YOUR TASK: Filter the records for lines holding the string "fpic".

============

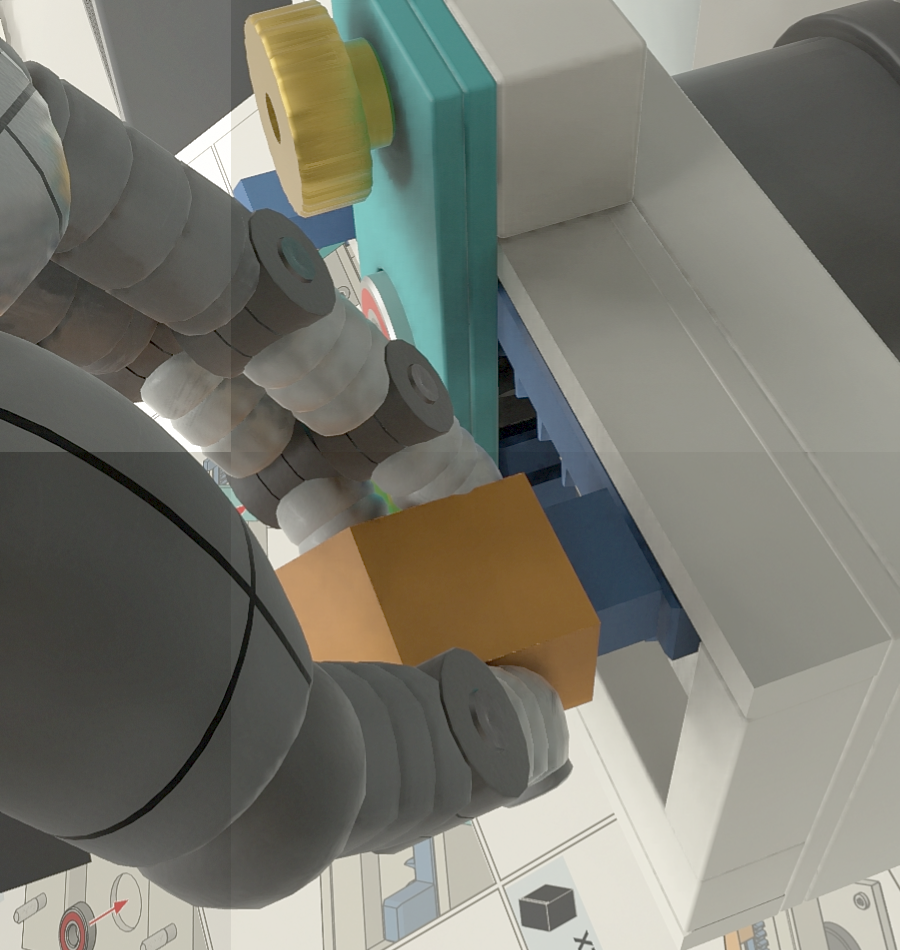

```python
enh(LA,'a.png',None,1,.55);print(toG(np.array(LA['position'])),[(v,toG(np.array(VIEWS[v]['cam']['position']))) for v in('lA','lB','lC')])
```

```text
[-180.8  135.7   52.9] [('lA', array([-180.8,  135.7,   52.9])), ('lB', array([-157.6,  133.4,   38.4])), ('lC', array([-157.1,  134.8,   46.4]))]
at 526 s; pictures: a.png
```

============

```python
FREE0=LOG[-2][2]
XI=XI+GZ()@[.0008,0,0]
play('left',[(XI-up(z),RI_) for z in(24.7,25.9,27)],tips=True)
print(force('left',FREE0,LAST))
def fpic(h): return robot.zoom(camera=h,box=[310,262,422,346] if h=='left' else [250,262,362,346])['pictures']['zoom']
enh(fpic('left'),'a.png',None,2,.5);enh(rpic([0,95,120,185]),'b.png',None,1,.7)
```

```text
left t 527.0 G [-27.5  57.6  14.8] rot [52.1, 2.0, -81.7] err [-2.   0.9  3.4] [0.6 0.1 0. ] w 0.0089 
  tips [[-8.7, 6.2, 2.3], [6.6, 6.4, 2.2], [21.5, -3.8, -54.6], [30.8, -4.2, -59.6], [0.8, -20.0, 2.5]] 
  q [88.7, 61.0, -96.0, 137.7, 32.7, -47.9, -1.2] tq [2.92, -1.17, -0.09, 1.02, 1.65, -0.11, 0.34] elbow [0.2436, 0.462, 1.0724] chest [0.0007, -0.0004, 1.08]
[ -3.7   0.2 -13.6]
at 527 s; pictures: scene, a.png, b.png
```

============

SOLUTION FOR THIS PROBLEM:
def fpic(h): return robot.zoom(camera=h,box=[310,262,422,346] if h=='left' else [250,262,362,346])['pictures']['zoom']
enh(fpic('left'),'a.png',None,2,.5);enh(rpic([0,95,120,185]),'b.png',None,1,.7)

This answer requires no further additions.